Fonti

Giulia Piscitelli

15 Feb - 19 Apr 2013

© Giulia Piscitelli
Campo Paradiso 4, 2013
silver leaf, shellac, pigment on masonite panel mounted on zinc-coated iron, cm.
70,5 x 105 x 2,5
GIULIA PISCITELLI
Sim Sala Bim
15 February - 19 April 2013

Galleria Fonti is pleased to present Sim Sala Bim, third solo exhibition in the gallery by Giulia Piscitelli.

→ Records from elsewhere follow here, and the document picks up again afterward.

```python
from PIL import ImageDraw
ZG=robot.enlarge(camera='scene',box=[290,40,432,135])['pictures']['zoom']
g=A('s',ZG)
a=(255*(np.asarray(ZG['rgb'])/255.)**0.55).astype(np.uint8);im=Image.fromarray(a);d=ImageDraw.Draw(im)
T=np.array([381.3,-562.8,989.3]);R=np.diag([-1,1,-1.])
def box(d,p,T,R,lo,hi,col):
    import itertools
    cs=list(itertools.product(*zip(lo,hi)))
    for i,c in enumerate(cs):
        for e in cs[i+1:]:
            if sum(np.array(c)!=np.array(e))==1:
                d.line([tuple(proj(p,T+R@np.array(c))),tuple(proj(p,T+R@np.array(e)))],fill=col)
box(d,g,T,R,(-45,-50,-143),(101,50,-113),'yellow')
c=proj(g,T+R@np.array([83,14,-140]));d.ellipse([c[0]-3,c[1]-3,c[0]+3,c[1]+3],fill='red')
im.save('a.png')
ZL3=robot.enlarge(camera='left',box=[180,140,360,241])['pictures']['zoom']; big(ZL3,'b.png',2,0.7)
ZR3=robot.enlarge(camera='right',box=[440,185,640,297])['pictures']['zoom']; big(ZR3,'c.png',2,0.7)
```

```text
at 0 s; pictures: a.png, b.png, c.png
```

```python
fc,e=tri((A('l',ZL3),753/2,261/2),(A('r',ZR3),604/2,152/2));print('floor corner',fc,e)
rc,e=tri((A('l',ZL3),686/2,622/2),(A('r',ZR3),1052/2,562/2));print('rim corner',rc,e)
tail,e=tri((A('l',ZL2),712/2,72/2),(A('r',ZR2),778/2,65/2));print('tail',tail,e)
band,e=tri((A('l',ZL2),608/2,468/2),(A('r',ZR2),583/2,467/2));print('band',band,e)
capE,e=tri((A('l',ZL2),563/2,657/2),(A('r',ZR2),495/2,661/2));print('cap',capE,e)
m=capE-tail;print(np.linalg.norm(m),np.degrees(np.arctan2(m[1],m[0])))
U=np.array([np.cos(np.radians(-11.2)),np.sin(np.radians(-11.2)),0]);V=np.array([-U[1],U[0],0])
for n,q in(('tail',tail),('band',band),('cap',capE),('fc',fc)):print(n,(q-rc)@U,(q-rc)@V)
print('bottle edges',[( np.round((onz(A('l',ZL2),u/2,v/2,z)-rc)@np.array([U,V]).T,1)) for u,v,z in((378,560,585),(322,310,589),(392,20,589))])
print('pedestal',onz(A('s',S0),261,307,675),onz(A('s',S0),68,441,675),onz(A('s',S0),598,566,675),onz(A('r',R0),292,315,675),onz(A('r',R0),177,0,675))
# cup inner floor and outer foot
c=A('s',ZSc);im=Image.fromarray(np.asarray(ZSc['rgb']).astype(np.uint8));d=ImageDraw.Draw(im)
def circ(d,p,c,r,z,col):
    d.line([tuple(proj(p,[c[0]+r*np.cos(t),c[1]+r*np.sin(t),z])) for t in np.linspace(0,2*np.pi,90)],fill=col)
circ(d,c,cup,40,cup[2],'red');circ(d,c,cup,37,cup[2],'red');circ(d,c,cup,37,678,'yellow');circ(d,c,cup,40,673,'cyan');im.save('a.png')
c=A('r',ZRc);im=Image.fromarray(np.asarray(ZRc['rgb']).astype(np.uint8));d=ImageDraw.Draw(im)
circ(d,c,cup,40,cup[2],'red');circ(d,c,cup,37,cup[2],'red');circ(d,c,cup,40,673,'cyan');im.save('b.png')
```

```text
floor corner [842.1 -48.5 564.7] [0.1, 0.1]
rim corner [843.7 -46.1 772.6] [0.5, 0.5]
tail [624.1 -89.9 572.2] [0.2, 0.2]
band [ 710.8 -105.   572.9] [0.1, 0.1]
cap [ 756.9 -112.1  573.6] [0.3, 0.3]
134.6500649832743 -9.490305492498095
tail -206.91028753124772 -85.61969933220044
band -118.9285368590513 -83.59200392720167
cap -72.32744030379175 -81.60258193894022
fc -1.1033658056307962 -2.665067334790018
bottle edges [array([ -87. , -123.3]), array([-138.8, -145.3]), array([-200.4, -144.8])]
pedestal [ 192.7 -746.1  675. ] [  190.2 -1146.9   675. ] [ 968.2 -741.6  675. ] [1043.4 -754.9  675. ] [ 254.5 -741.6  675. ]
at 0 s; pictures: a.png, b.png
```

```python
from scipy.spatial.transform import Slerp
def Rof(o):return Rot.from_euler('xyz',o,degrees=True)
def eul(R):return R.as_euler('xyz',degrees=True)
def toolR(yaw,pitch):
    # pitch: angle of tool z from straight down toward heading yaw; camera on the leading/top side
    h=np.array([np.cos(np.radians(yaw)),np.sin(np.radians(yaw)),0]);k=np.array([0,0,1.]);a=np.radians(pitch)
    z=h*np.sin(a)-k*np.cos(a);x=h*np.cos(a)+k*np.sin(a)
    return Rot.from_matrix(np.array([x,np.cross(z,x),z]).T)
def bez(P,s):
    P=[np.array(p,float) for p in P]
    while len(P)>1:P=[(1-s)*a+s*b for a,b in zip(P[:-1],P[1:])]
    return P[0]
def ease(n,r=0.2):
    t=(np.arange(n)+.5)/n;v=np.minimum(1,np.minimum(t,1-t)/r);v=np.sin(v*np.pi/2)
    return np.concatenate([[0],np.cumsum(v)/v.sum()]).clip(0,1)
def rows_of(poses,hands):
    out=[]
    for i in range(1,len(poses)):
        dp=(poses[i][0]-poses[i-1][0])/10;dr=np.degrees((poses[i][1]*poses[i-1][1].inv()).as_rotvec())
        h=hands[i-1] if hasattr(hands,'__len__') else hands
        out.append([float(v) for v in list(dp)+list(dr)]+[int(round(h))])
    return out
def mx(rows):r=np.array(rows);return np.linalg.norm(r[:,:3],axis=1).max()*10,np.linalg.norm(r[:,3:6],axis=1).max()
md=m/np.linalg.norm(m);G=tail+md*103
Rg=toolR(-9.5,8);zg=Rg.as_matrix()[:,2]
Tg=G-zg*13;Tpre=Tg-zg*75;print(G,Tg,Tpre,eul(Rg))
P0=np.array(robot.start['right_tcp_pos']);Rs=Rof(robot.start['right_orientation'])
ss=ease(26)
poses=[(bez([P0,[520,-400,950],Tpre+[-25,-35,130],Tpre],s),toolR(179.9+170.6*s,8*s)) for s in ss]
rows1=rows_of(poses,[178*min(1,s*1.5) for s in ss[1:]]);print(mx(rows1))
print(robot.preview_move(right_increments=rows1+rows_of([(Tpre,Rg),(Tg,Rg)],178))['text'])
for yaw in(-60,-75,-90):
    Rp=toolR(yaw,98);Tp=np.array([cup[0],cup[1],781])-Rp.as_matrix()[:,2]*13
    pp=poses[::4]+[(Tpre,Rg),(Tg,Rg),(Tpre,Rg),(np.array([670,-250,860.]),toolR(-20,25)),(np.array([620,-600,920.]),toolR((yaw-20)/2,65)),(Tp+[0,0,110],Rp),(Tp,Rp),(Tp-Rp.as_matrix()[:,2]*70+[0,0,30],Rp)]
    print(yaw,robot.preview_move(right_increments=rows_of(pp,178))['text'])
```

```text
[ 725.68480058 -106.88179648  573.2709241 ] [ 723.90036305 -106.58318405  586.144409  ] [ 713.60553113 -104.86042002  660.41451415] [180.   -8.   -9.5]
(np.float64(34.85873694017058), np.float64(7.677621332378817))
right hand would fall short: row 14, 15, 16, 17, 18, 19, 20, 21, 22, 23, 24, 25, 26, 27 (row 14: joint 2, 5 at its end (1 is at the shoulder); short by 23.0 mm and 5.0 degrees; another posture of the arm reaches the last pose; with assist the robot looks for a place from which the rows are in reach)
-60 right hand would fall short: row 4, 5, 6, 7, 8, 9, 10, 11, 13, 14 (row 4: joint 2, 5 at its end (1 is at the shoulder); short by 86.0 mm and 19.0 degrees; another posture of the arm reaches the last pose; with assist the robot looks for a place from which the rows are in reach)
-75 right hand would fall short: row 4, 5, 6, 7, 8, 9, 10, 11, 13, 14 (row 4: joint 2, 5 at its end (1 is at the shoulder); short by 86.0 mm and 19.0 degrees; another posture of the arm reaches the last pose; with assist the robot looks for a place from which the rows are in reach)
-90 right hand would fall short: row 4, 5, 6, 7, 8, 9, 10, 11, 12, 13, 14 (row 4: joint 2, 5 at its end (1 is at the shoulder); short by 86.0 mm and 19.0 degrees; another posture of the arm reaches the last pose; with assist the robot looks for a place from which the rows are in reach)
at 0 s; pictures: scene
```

Entering the gallery, the visitor is hit by an incessant noise of a flag strongly wind-blown. Is the sound of the video BRICST projected in the first room of the gallery wherein a red flag, one of those used on beaches to indicate heavy sea or danger, waves on a black background.
The flag becomes symbol of a generic dangerous situation, reminding us that things will not be the same because of the establishing, in the last decades, of new international relationships, of new territorial assets, of a new economic geography in which the BRICST (acronym used to refer to countries that share an underdeveloped economic situation: Brazil, Russia, India, China, South Africa, Turkey) are able to incarnate and develop the potentialities of globalization at the expense of the supposed already developed countries.
That creates a crisis that is not just economic but of values and of belonging to a community where relationships were fixed and clear.
To all that is referred ART. 12, (clear is the reference to the article 12 of the Italian Constitution) work composed by an Italian flag from which the red stripe hangs unsewn, to show that something of that historical symbol of belonging has been lost.
We live in a minefield where what appears attractive becomes danger of death, as described by the artist in Campo Paradiso, a series of anti-personnel mines realized by using silver leaf on masonite almost they were like toys or even cakes.
In a situation so dramatically defined, the only thing is hope for in a magic spell: Sim Sala Bim.
Choosing this known magic words as title for her exhibition, Giulia Piscitelli downplays the direct reference to the hard social situation in which we live imagining that suddenly everything is transformed and improved, as by magic.
The magic spell materializes itself in the sculpture, titled like the show, realized using a traditional technique by which the artist has stiffened an old handmade woolen blanket absorb it with water and sugar and let it erect on itself in the shape of a parallelepiped.
The artist, therefore, did not use a trick to get a “magic” effect, but used her own commitment in time and a complex manipulative technique, like she was a real prestidigitator.
That action, last some months, underlines the role of making and acting as the only possibility to realize any changing, as happened in the work Guerra/e Pace when the artist, with just one gesture, cut an edition of Guerra e Pace by Lev Tolstoj and realizes that, after all, peace can be much “bigger“ than war.